On Thu, 6 Jan 1994, Simon L Peyton Jones wrote:
> OK, here's my example. I hope it's right. I was writing a compiler
> pass which looked at a data type something like
>
> data Expr = Let Bind Expr
> | ...
>
> data Bind = MkBind String Expr
>
> Then I had three functions, written in continuation-passing styule, as
> follows:
>
> doBinds :: [Bind] -> [Bind]
> doBinds (b:bs) = doBindAndScope b (\b' -> b' : doBinds bs)
>
> doExpr :: Expr -> Expr
> doExpr (Let b e) = doBindAndScope b (\b' -> Let b' (doExpr e))
>
> doBindAndScope :: Bind -> (Bind -> a) -> a
> doBindAndScope (MkBind s e) cont = cont (MkBind s (doExpr e))
>
> The trouble is that the mutual recursion between
>
> doBindsAndScope doExpr
>
> means that doBindsAndScope can't be as polymorphic as its type
> signature says it should be. But if it isn't that polymorphic, the
> call in doBinds is illegal.
>
> I solved it like this (UTTERLY YUK YUK), by encapsulating the polymorphism
> in a fixed data type which simply tags the various expected types at
> which the function can be called. Not only is this really quite obscure,
> but it also is inefficient at runtime.
Hmm...very irritating. An alternative to Simon's solution would be:
doBinds (b:bs) = doBindAndScope b doExpr (\b' -> b' : doBinds bs)

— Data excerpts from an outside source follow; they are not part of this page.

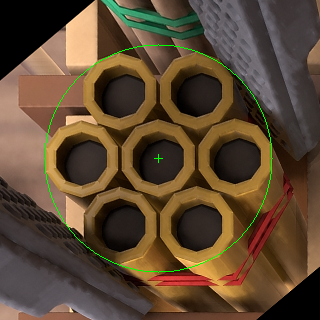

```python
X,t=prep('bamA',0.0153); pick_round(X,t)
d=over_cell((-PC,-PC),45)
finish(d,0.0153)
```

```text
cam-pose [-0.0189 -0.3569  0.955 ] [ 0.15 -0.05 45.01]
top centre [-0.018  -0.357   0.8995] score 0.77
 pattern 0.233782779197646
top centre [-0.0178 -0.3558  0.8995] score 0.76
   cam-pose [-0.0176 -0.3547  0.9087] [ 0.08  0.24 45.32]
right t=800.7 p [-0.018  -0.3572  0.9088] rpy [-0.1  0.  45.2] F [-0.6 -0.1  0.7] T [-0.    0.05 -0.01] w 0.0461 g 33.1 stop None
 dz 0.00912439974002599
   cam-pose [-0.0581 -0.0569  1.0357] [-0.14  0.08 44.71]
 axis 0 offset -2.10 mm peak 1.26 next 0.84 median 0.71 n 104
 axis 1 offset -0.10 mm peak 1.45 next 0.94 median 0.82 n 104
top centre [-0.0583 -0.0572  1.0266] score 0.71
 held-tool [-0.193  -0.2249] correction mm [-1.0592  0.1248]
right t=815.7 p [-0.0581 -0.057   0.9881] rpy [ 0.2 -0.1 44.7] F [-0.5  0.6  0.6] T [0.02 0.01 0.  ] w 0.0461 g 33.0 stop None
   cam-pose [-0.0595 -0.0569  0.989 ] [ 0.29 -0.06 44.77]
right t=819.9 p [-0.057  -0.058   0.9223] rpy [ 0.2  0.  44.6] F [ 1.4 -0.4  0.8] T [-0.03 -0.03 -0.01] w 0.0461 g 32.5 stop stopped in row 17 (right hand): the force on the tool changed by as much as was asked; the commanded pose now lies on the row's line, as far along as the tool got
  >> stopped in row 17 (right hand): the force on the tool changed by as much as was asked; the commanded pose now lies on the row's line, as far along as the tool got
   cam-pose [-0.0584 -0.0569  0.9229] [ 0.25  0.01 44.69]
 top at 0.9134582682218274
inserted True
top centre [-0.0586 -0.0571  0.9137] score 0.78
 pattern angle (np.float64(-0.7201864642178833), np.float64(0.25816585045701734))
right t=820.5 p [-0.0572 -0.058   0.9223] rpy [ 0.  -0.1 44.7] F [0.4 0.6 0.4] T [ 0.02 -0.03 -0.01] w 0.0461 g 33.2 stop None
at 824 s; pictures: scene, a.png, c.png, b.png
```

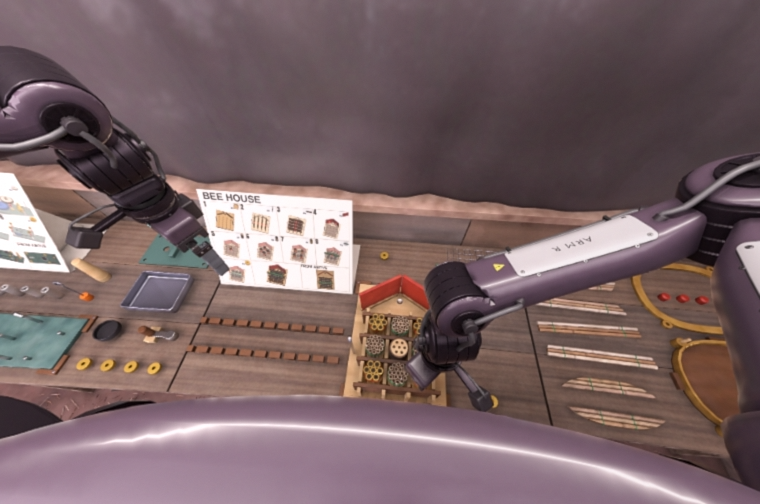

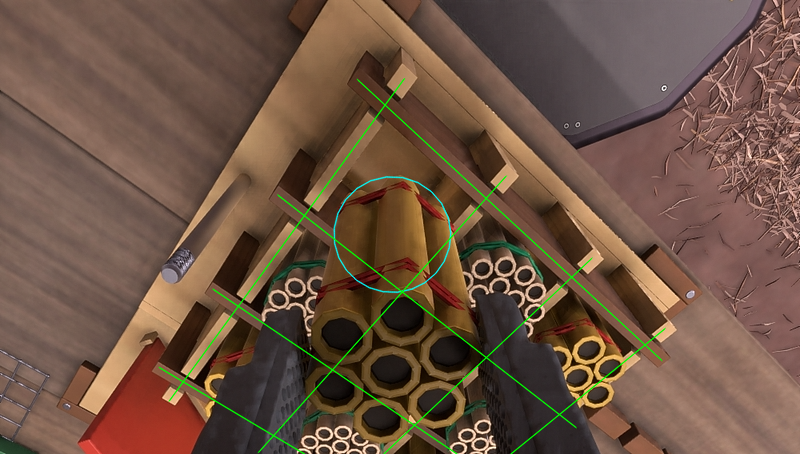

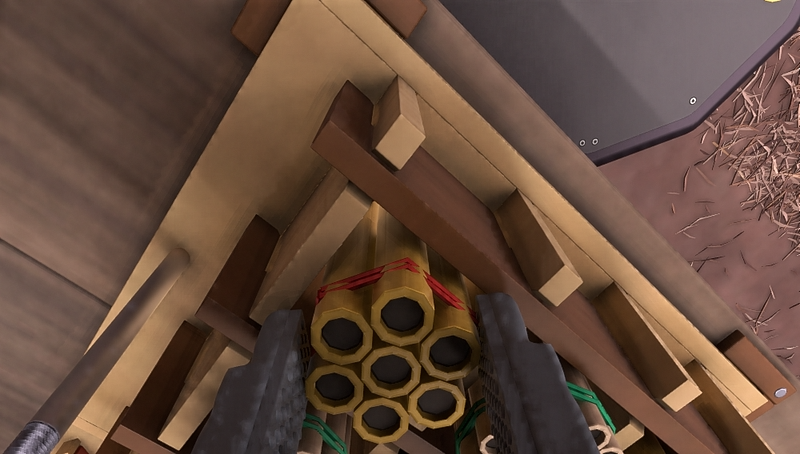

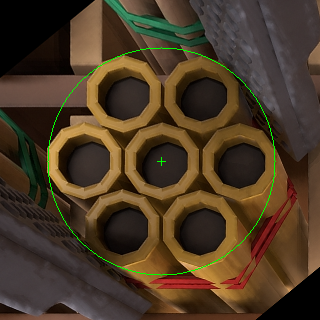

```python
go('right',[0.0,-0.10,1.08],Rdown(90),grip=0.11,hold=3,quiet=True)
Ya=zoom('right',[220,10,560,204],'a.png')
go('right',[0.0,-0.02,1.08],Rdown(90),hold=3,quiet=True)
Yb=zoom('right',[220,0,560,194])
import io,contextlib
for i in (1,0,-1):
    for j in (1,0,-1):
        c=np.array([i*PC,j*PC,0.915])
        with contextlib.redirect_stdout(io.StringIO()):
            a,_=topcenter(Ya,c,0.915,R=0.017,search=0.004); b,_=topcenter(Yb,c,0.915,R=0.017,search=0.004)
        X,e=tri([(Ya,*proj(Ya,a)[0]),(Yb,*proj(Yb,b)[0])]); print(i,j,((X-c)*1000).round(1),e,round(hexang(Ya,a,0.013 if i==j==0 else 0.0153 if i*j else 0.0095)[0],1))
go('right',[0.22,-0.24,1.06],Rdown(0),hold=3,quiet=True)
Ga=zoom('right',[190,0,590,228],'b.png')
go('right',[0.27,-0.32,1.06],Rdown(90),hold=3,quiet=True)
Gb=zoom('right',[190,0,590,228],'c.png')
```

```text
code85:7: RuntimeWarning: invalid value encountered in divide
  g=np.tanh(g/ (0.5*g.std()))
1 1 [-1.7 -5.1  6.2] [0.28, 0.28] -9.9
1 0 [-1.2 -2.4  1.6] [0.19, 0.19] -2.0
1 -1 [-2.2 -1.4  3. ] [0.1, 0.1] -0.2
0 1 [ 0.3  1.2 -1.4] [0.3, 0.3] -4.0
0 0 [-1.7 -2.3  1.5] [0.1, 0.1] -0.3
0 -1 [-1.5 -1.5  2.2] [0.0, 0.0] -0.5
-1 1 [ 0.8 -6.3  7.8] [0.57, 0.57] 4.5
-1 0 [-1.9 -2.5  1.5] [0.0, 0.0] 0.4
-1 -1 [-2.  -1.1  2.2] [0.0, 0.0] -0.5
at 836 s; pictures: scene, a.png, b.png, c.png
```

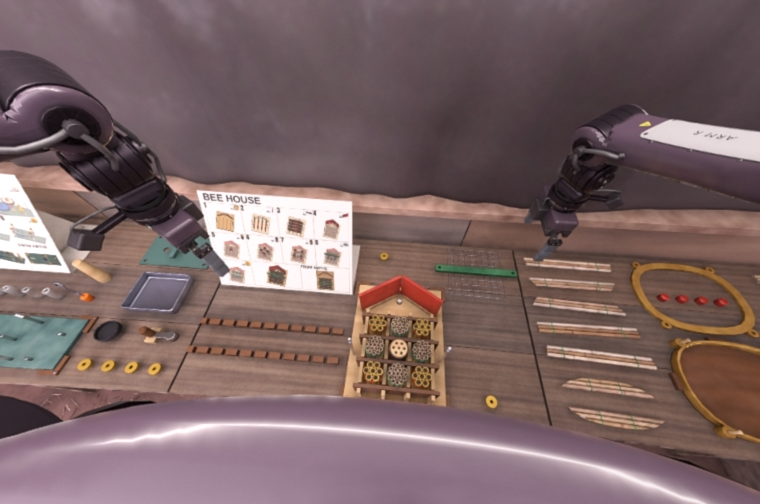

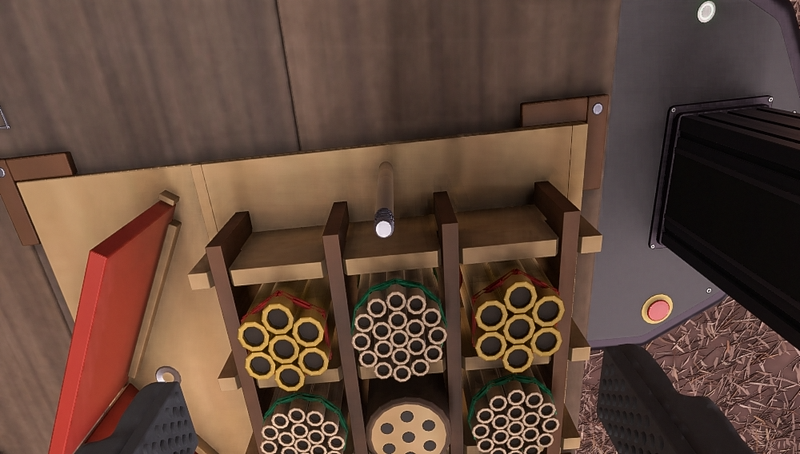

doExpr (Let b e) = doBindAndScope b doExpr (\b' -> Let b' (doExpr e))
doBindAndScope :: Bind -> (Expr -> Expr) -> (Bind -> a) -> a
doBindAndScope (MkBind s e) f cont = cont (MkBind s (f e))
This works by removing the mutual recursion at the expense of
introducing an unwanted additional parameter. Maybe not UTTERLY
horrible but still not very nice.
OK - I'm convinced that allowing polymorphic recursion in the presence
of type signatures is useful, so perhaps it would be worth complicating
the type system a bit to allow it. After all, what's a bit of extra
complexity when there's so much in there already :-).